- The release of Hinman Docs fails to favor Ripple in the SEC lawsuit.
- XRP turned bearish and hit its 2-week-low at $0.4610 on Wednesday.
- In the last 24 hours, the trading volume of XRP declined by 37%.
XRP investors are greatly disappointed as the asset’s price failed to sustain the bullish rally after the release of the Hinman docs. Over the last 24 hours, XRP fell more than 6% to trade within the bearish range of $0.47.
On Tuesday, XRP jumped over 7% and marked its 1-month-high at $0.5658 in response to the docs’ disclosure. But reversing this upside, the token dropped by 18.5% to its 2-week-low at $0.4610 on Wednesday, as per TradingView data.
Over the past two weeks, the price of XRP upheld its bullish trajectory by hovering above the 50-day moving average (50MA). Right now, the token has confirmed its entry into the bearish zone.
At the time of writing, according to CoinMarketCap data, XRP traded at $0.473 after a dip of 6.28% in the last 24 hours.

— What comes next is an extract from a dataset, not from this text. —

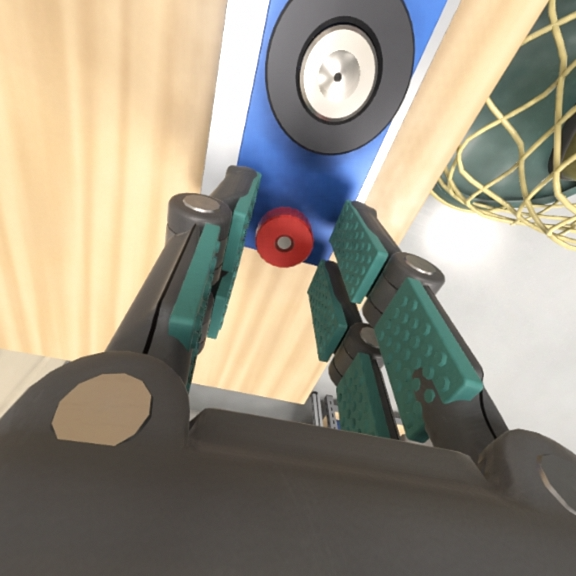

Ripple and the community highly anticipated the XRP price to hit a higher mark post this crucial release. But seemingly, the current scenario has turned out to be unfavorable.
How Disappointing Were Hinman Docs to XRP?
The 2-year-long haul between Ripple and SEC is inching closer to its conclusion. The Hinman speech and emails dating back to 2018 were like a crucial trunk card. Why were Hinman’s emails and speech draft so crucial?
Five years ago, former SEC director William H. Hinman delivered a speech emphasizing the definition of security on behalf of the commission. To highlight, he stated any token that proves to be “sufficiently decentralized” is not a security. But the corresponding drafts and emails stayed in the shadows ever since the inception of the SEC vs Ripple case.
Ripple Labs succeeded in urging the regulator to unveil the docs, anticipating optimistic progress in the lawsuit. The release could have caused a remarkable price surge in XRP. Unfortunately, it failed.
Stuart Alderoty, the Chief Legal Officer of Ripple Labs, scrutinized Hinman’s docs as a “made-up analysis with no basis in law” and a source that could potentially instigate “greater confusion” in the market. The docs had no significant findings or evidence that supports the payment firm. Overall, this weighed down the bullish prediction for XRP.